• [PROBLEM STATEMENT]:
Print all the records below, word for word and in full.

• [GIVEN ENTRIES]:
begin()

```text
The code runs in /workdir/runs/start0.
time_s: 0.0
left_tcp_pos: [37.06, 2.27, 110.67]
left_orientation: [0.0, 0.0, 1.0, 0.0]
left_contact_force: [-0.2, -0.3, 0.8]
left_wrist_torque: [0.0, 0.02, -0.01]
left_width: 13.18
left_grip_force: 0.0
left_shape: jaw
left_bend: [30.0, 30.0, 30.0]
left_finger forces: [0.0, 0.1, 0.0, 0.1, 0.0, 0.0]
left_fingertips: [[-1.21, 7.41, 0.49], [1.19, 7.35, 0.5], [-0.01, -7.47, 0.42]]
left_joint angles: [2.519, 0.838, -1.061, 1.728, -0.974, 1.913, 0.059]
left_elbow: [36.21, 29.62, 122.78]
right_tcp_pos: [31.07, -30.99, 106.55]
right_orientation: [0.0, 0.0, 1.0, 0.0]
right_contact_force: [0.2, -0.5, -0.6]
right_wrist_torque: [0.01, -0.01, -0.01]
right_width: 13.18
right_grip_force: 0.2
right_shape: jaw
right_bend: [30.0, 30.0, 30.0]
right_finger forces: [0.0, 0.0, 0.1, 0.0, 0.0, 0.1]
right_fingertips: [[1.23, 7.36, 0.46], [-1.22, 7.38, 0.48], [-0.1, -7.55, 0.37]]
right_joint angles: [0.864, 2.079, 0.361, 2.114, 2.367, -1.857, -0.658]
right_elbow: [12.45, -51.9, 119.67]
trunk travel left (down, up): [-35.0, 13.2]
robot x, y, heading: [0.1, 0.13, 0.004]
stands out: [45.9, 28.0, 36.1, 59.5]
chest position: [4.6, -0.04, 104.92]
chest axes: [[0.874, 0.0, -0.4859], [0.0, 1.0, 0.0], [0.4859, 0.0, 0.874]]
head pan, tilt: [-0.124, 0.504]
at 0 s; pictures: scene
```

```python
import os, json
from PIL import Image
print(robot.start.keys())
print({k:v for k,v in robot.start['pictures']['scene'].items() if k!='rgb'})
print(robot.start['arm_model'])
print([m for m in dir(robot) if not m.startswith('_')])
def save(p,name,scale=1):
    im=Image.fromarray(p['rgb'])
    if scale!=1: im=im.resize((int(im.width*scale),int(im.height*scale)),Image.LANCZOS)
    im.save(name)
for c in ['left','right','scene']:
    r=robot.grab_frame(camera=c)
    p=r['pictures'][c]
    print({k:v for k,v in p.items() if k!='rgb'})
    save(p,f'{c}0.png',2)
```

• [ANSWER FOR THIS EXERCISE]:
begin()

```text
The code runs in /workdir/runs/start0.
time_s: 0.0
left_tcp_pos: [37.06, 2.27, 110.67]
left_orientation: [0.0, 0.0, 1.0, 0.0]
left_contact_force: [-0.2, -0.3, 0.8]
left_wrist_torque: [0.0, 0.02, -0.01]
left_width: 13.18
left_grip_force: 0.0
left_shape: jaw
left_bend: [30.0, 30.0, 30.0]
left_finger forces: [0.0, 0.1, 0.0, 0.1, 0.0, 0.0]
left_fingertips: [[-1.21, 7.41, 0.49], [1.19, 7.35, 0.5], [-0.01, -7.47, 0.42]]
left_joint angles: [2.519, 0.838, -1.061, 1.728, -0.974, 1.913, 0.059]
left_elbow: [36.21, 29.62, 122.78]
right_tcp_pos: [31.07, -30.99, 106.55]
right_orientation: [0.0, 0.0, 1.0, 0.0]
right_contact_force: [0.2, -0.5, -0.6]
right_wrist_torque: [0.01, -0.01, -0.01]
right_width: 13.18
right_grip_force: 0.2
right_shape: jaw
right_bend: [30.0, 30.0, 30.0]
right_finger forces: [0.0, 0.0, 0.1, 0.0, 0.0, 0.1]
right_fingertips: [[1.23, 7.36, 0.46], [-1.22, 7.38, 0.48], [-0.1, -7.55, 0.37]]
right_joint angles: [0.864, 2.079, 0.361, 2.114, 2.367, -1.857, -0.658]
right_elbow: [12.45, -51.9, 119.67]
trunk travel left (down, up): [-35.0, 13.2]
robot x, y, heading: [0.1, 0.13, 0.004]
stands out: [45.9, 28.0, 36.1, 59.5]
chest position: [4.6, -0.04, 104.92]
chest axes: [[0.874, 0.0, -0.4859], [0.0, 1.0, 0.0], [0.4859, 0.0, 0.874]]
head pan, tilt: [-0.124, 0.504]
at 0 s; pictures: scene
```

```python
import os, json
from PIL import Image
print(robot.start.keys())
print({k:v for k,v in robot.start['pictures']['scene'].items() if k!='rgb'})
print(robot.start['arm_model'])
print([m for m in dir(robot) if not m.startswith('_')])
def save(p,name,scale=1):
    im=Image.fromarray(p['rgb'])
    if scale!=1: im=im.resize((int(im.width*scale),int(im.height*scale)),Image.LANCZOS)
    im.save(name)
for c in ['left','right','scene']:
    r=robot.grab_frame(camera=c)
    p=r['pictures'][c]
    print({k:v for k,v in p.items() if k!='rgb'})
    save(p,f'{c}0.png',2)
```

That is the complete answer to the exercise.